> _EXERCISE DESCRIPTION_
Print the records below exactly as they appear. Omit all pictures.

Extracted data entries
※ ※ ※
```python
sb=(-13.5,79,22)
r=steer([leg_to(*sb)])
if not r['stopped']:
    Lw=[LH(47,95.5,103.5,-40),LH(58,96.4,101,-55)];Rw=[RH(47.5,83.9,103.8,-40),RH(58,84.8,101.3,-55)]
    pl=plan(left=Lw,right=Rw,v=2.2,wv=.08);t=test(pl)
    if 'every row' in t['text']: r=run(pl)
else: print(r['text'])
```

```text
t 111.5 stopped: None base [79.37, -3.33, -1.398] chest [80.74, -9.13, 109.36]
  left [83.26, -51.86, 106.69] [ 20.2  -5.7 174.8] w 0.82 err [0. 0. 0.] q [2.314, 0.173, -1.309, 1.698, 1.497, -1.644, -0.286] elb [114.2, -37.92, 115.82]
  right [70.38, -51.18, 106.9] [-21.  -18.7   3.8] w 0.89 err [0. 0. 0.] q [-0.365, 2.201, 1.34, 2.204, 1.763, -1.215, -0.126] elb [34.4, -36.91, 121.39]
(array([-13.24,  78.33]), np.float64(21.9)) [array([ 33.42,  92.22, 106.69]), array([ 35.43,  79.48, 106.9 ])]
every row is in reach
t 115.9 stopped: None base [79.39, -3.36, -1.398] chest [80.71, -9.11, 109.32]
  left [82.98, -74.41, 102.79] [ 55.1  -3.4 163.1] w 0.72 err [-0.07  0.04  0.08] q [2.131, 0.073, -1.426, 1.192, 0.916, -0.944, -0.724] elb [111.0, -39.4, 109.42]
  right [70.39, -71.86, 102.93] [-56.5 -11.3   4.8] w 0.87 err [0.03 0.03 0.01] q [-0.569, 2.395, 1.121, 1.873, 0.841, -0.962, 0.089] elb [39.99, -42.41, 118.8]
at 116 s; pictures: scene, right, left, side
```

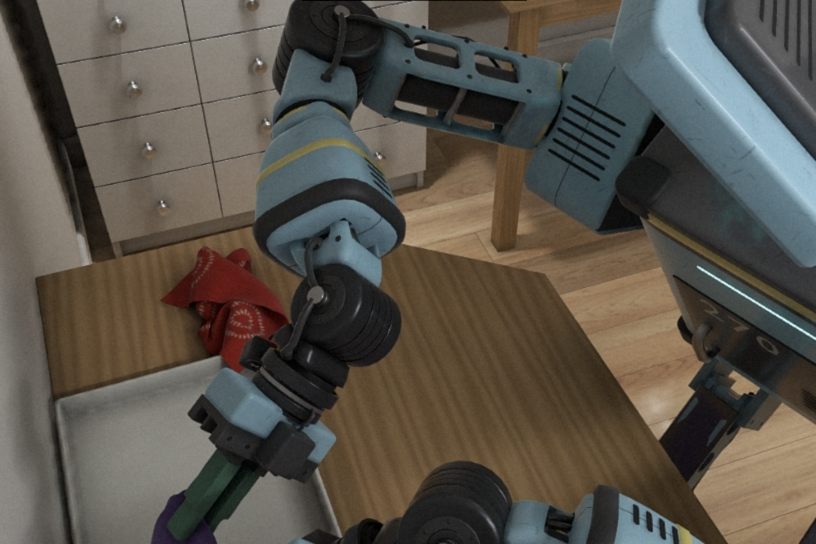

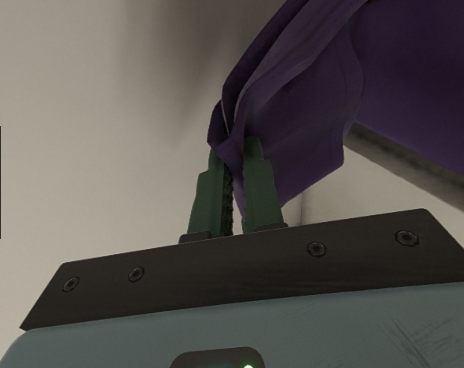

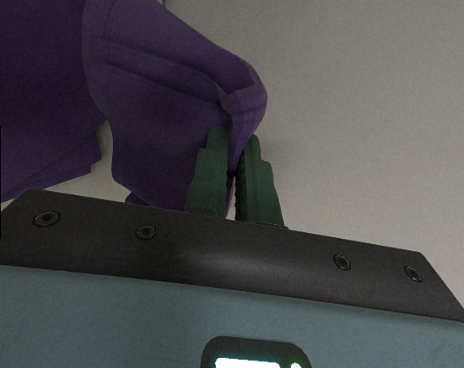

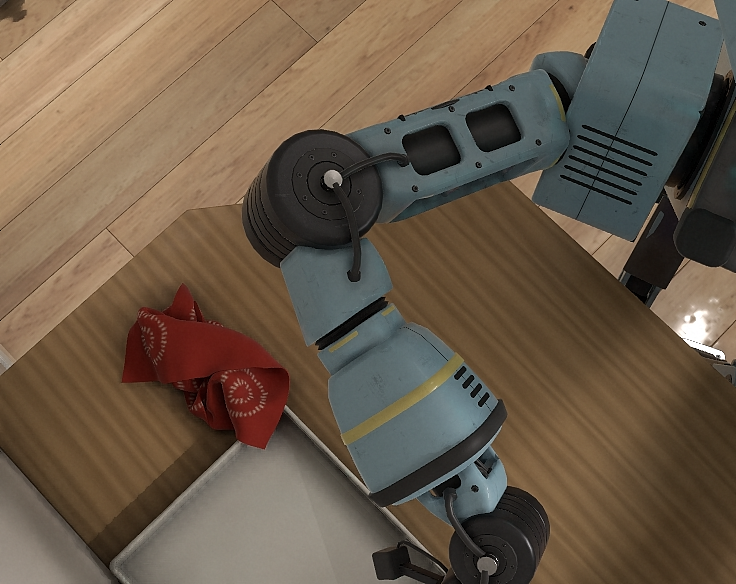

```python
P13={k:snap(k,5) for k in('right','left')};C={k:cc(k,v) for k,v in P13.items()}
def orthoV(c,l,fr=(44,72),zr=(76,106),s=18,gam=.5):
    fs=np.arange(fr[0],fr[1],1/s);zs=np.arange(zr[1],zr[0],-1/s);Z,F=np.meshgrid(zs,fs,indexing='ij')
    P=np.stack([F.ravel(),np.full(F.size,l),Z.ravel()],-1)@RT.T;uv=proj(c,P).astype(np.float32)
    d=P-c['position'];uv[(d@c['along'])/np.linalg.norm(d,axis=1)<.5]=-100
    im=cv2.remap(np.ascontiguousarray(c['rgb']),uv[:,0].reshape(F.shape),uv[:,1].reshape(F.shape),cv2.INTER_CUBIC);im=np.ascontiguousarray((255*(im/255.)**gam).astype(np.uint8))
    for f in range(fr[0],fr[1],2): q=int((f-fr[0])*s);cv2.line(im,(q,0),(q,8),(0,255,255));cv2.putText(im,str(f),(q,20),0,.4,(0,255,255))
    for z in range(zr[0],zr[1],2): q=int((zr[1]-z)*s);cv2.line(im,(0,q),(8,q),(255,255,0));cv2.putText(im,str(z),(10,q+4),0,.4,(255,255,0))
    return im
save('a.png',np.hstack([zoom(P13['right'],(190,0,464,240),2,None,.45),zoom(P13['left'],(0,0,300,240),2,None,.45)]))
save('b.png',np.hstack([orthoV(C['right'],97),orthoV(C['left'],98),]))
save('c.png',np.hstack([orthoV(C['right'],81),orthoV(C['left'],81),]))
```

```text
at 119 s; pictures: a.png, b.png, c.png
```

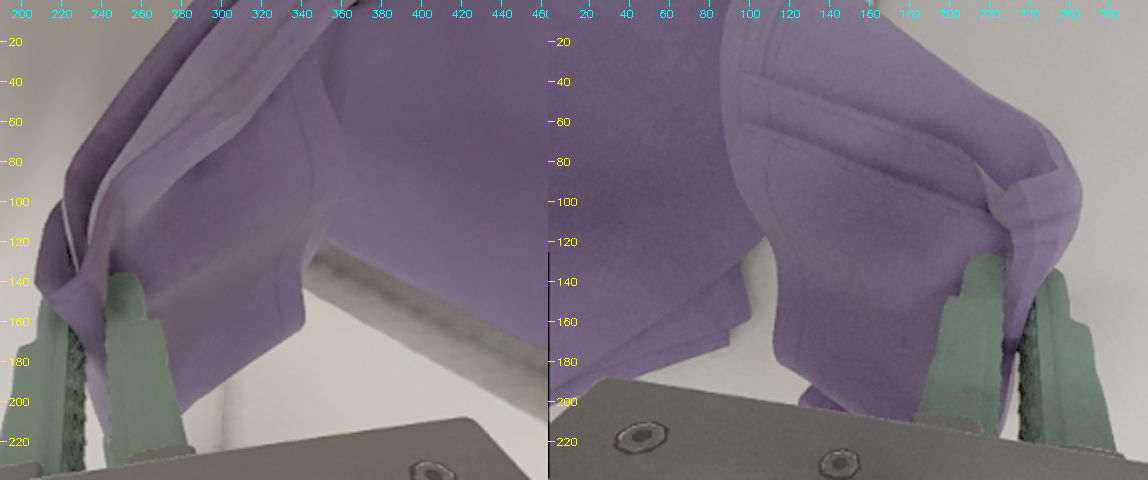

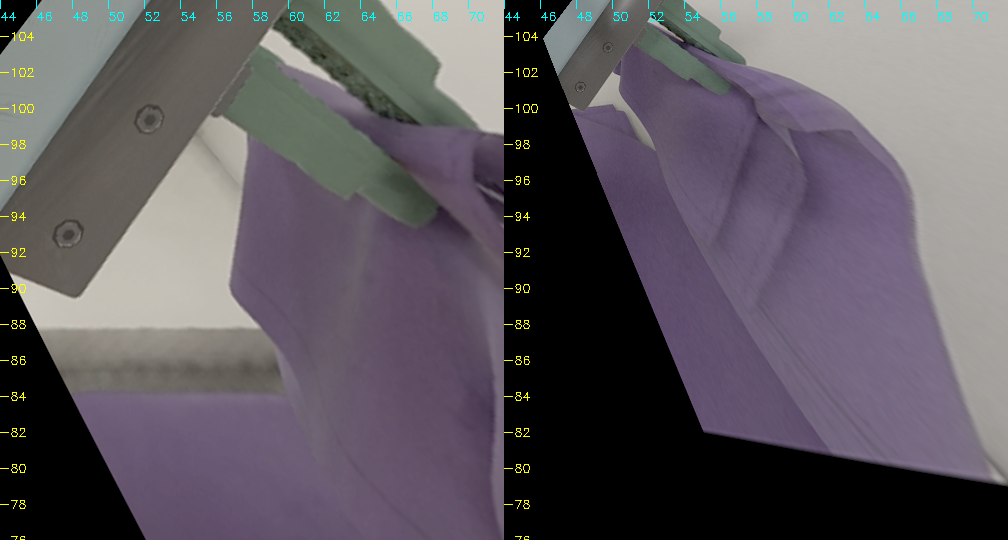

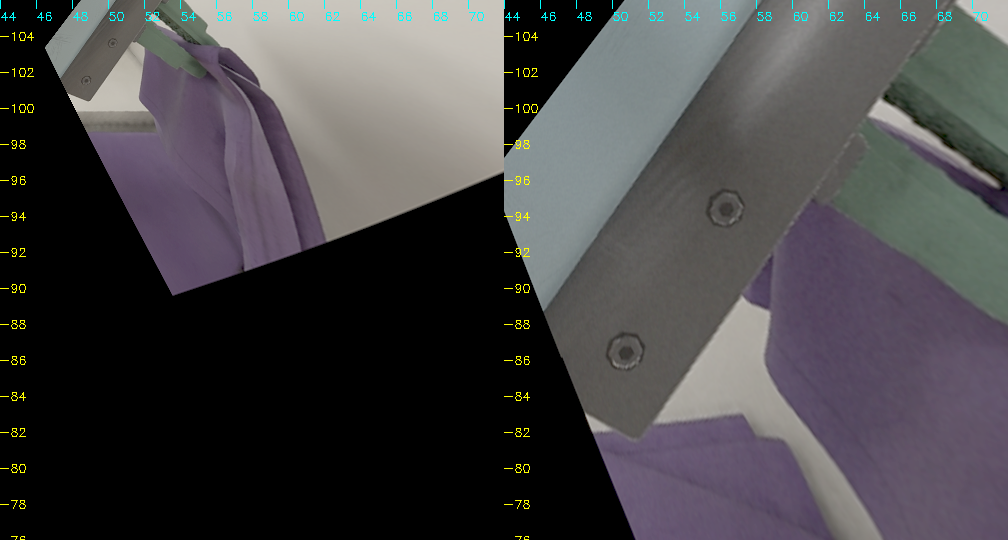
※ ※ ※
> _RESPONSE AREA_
```python
sb=(-13.5,79,22)
r=steer([leg_to(*sb)])
if not r['stopped']:
    Lw=[LH(47,95.5,103.5,-40),LH(58,96.4,101,-55)];Rw=[RH(47.5,83.9,103.8,-40),RH(58,84.8,101.3,-55)]
    pl=plan(left=Lw,right=Rw,v=2.2,wv=.08);t=test(pl)
    if 'every row' in t['text']: r=run(pl)
else: print(r['text'])
```

```text
t 111.5 stopped: None base [79.37, -3.33, -1.398] chest [80.74, -9.13, 109.36]
  left [83.26, -51.86, 106.69] [ 20.2  -5.7 174.8] w 0.82 err [0. 0. 0.] q [2.314, 0.173, -1.309, 1.698, 1.497, -1.644, -0.286] elb [114.2, -37.92, 115.82]
  right [70.38, -51.18, 106.9] [-21.  -18.7   3.8] w 0.89 err [0. 0. 0.] q [-0.365, 2.201, 1.34, 2.204, 1.763, -1.215, -0.126] elb [34.4, -36.91, 121.39]
(array([-13.24,  78.33]), np.float64(21.9)) [array([ 33.42,  92.22, 106.69]), array([ 35.43,  79.48, 106.9 ])]
every row is in reach
t 115.9 stopped: None base [79.39, -3.36, -1.398] chest [80.71, -9.11, 109.32]
  left [82.98, -74.41, 102.79] [ 55.1  -3.4 163.1] w 0.72 err [-0.07  0.04  0.08] q [2.131, 0.073, -1.426, 1.192, 0.916, -0.944, -0.724] elb [111.0, -39.4, 109.42]
  right [70.39, -71.86, 102.93] [-56.5 -11.3   4.8] w 0.87 err [0.03 0.03 0.01] q [-0.569, 2.395, 1.121, 1.873, 0.841, -0.962, 0.089] elb [39.99, -42.41, 118.8]
at 116 s; pictures: scene, right, left, side
```





```python
P13={k:snap(k,5) for k in('right','left')};C={k:cc(k,v) for k,v in P13.items()}
def orthoV(c,l,fr=(44,72),zr=(76,106),s=18,gam=.5):
    fs=np.arange(fr[0],fr[1],1/s);zs=np.arange(zr[1],zr[0],-1/s);Z,F=np.meshgrid(zs,fs,indexing='ij')
    P=np.stack([F.ravel(),np.full(F.size,l),Z.ravel()],-1)@RT.T;uv=proj(c,P).astype(np.float32)
    d=P-c['position'];uv[(d@c['along'])/np.linalg.norm(d,axis=1)<.5]=-100
    im=cv2.remap(np.ascontiguousarray(c['rgb']),uv[:,0].reshape(F.shape),uv[:,1].reshape(F.shape),cv2.INTER_CUBIC);im=np.ascontiguousarray((255*(im/255.)**gam).astype(np.uint8))
    for f in range(fr[0],fr[1],2): q=int((f-fr[0])*s);cv2.line(im,(q,0),(q,8),(0,255,255));cv2.putText(im,str(f),(q,20),0,.4,(0,255,255))
    for z in range(zr[0],zr[1],2): q=int((zr[1]-z)*s);cv2.line(im,(0,q),(8,q),(255,255,0));cv2.putText(im,str(z),(10,q+4),0,.4,(255,255,0))
    return im
save('a.png',np.hstack([zoom(P13['right'],(190,0,464,240),2,None,.45),zoom(P13['left'],(0,0,300,240),2,None,.45)]))
save('b.png',np.hstack([orthoV(C['right'],97),orthoV(C['left'],98),]))
save('c.png',np.hstack([orthoV(C['right'],81),orthoV(C['left'],81),]))
```

```text
at 119 s; pictures: a.png, b.png, c.png
```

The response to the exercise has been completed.